26.6.08

Trocando de biquíni - sem parar

alma gentil não se nega a apontar o caminho certo:

_ Pode ir reto, Satanás!

25.6.08

perguntas de um trabalhador que não lê

lâmina d'água
será que corta?

23.6.08

um cheiro no bago do olho
um cheiro no cangote
um cheiro no subaco
cheiro no babau
um cheiro, nega
cheiro, mãe
cheiro, pai
cheiro, maninho
cheiro, maninha
cheiro, siá
cheiro, siazinha
vem cá, dá um cheiro!
ô, siazinha, dá um cheiro!
cheiro, gente, um cheiro.

20.6.08

A gente toma banho. Se esforça pra ficar bonitinho. Sai limpinho de casa. No caminho, vai absorvendo os odores da cidade. CO2, cigarro e perfume mais vagabundo que o nosso. Uma bosta. Eis que, entre o churrasgato e o cecê das sete da manhã, o cheiro vulgar de patchuli traz de volta o melhor Natal da infância.
Maldito Proust.

17.6.08

Eu dizia e repetia:

a little less conversation, a little more action...

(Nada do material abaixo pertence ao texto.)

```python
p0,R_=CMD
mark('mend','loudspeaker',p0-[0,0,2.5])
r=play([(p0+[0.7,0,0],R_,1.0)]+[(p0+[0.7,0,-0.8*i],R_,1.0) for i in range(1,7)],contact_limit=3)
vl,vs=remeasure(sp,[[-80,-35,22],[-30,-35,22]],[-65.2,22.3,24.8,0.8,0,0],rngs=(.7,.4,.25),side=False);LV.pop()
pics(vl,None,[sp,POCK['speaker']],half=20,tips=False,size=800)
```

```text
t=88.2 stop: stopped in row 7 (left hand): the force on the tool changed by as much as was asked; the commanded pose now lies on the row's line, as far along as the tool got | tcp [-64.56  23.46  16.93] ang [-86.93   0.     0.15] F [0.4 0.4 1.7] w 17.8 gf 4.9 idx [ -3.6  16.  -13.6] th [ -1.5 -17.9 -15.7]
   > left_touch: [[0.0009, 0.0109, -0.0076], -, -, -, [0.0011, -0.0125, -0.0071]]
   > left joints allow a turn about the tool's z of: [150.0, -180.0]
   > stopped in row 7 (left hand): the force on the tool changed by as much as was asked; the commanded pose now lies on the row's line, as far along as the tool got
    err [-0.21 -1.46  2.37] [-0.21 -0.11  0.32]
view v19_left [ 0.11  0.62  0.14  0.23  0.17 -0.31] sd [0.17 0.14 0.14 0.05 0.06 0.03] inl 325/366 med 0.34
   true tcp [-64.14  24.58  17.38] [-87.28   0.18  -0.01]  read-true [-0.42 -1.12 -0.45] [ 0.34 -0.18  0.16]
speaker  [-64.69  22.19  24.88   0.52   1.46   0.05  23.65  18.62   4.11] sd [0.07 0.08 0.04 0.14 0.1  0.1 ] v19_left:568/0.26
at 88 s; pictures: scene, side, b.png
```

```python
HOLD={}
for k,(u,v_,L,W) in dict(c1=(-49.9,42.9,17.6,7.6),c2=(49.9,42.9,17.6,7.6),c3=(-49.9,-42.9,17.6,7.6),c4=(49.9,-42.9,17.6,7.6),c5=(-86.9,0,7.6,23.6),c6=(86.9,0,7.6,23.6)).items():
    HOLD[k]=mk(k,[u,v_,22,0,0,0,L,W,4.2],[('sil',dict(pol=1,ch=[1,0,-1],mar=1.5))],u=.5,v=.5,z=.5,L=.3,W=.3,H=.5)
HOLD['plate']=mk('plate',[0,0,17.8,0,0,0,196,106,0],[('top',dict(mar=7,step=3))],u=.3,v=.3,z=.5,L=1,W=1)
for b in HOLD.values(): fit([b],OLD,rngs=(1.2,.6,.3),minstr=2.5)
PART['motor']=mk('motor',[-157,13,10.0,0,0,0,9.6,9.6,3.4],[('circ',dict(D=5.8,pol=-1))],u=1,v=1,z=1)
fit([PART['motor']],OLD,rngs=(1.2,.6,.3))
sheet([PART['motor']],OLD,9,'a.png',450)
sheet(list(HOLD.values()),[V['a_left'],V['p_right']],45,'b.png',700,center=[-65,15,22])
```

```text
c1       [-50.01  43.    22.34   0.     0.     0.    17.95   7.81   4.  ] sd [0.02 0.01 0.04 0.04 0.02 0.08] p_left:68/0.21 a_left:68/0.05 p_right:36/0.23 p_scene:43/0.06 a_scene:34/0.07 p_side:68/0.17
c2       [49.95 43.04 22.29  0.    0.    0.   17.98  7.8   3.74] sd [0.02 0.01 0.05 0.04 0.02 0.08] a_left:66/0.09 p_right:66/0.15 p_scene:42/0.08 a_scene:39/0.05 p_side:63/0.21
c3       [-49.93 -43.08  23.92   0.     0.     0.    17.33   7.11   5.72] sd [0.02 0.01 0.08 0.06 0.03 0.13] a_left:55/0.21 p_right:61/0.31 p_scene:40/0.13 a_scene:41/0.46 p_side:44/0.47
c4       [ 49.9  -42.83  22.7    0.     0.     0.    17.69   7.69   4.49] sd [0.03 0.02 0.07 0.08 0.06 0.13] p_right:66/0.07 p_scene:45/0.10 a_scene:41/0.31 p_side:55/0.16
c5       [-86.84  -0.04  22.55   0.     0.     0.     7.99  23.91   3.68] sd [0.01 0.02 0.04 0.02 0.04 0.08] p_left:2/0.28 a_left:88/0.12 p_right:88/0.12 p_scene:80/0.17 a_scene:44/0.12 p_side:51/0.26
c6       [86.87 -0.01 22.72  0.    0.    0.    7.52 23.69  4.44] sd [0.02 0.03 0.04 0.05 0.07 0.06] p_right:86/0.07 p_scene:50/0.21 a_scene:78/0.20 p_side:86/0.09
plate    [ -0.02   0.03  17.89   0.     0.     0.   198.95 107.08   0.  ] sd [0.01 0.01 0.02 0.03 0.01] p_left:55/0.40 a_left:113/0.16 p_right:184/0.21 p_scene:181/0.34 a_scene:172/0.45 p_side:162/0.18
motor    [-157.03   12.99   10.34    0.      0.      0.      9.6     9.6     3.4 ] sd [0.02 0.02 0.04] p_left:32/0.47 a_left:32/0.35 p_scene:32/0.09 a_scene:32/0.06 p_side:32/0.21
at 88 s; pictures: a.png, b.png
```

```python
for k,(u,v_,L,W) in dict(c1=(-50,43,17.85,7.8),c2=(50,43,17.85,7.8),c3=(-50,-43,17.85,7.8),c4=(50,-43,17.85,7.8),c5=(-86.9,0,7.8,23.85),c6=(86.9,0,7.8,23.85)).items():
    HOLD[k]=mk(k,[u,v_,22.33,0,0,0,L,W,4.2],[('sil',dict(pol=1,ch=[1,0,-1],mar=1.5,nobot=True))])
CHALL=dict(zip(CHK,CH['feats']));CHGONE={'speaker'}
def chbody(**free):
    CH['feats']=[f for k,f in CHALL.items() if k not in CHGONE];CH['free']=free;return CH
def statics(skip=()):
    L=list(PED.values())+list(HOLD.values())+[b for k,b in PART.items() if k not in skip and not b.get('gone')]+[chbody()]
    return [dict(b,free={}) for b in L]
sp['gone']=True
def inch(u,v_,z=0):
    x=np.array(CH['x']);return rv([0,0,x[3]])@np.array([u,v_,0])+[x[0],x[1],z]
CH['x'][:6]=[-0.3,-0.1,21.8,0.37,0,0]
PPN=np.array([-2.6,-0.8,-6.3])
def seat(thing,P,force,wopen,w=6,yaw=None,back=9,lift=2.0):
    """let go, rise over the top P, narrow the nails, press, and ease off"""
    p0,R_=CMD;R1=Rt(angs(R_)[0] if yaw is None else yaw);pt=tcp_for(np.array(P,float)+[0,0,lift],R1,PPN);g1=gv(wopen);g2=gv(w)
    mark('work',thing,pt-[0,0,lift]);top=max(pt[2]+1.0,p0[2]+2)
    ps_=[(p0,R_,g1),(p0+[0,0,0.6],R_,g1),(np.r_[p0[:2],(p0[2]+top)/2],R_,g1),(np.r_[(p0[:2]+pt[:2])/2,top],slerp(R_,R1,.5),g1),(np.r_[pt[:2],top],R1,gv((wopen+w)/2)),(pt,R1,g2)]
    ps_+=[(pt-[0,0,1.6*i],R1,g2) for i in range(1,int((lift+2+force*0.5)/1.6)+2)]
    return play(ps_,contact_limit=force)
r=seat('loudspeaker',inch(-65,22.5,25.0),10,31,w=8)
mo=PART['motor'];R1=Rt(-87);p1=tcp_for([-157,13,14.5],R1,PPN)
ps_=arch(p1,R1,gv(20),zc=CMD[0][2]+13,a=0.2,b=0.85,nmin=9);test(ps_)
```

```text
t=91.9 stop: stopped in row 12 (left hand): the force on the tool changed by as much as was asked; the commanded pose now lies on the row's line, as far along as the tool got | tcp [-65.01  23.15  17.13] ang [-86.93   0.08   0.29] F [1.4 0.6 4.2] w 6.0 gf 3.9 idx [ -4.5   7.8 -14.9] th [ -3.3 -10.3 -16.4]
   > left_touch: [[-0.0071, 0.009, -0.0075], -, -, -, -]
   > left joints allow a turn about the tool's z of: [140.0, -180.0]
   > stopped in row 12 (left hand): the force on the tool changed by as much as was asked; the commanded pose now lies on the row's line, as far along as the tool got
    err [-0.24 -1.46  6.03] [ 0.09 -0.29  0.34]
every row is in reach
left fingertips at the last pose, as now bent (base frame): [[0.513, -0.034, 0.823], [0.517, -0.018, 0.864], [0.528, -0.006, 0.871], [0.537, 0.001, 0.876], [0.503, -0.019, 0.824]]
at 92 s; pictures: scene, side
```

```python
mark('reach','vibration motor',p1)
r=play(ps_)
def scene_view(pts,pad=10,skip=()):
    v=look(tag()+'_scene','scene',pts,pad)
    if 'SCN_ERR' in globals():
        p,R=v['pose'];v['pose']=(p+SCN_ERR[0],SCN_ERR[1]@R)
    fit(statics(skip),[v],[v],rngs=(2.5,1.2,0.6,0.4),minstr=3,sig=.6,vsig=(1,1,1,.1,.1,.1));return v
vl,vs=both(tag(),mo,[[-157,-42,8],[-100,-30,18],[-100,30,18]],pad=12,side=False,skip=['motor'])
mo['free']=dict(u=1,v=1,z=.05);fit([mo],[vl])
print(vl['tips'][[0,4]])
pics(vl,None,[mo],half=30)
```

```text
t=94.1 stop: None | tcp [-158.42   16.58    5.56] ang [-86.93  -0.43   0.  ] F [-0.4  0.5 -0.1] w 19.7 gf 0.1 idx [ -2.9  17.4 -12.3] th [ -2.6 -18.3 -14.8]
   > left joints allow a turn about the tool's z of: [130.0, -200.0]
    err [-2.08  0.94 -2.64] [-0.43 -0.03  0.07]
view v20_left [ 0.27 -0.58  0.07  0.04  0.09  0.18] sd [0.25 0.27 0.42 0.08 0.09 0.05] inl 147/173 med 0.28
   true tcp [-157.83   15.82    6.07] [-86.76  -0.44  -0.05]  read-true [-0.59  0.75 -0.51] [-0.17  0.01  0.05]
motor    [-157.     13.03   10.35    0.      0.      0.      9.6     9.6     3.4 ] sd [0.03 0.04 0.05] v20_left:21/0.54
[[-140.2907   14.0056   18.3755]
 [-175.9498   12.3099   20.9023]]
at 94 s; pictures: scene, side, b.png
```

Nada. Ele lá. Insistindo em ser sensível.

5.6.08

Óia o tempo que passou. Me mudei para São Paulo e talz... As palavras secaram um pouco. Peguei uma gripe. Úmido o nariz pelo menos. Vira e mexe os olhos coçam e uns dez espirros iniciam/encerram o dia. Muita televisão para ver cenas de horror que me dão tédio. Muito barulho ao qual devo me acostumar para voltar a me ouvir. Me alegro pelos amigos próximos, que me rendem terapias do riso. O ritmo da minha prosa é entre o superficial-contemporâneo e o melancólico-bandeiresco, mas uma hora dessas qualquer reviro a volta. Rá! Trocadalhos do carilho a mais ingênua diversão e muita gente acha que é o supra-sumo da poesia. Em tempos de crise quem tem um olho é rei. Ciclope saravá. Perdida a vontade e/ou capacidade de autocrítica, a gente fala tudo. E vem sem pé nem cabeça a fala ou com pés e cabeças demais. Se quem tem mais cabeças tem mais olhos, então talvez a gente 'teje' no lucro. Um ciclope com várias cabeças ainda é um ciclope? Eu posso inventar esse bicho? Várias almas redondas de etimologia furada e histórias pra boi dormir. Eu só posso dizer que, recentemente, me desencantei da morte, cujo mistério é nenhum.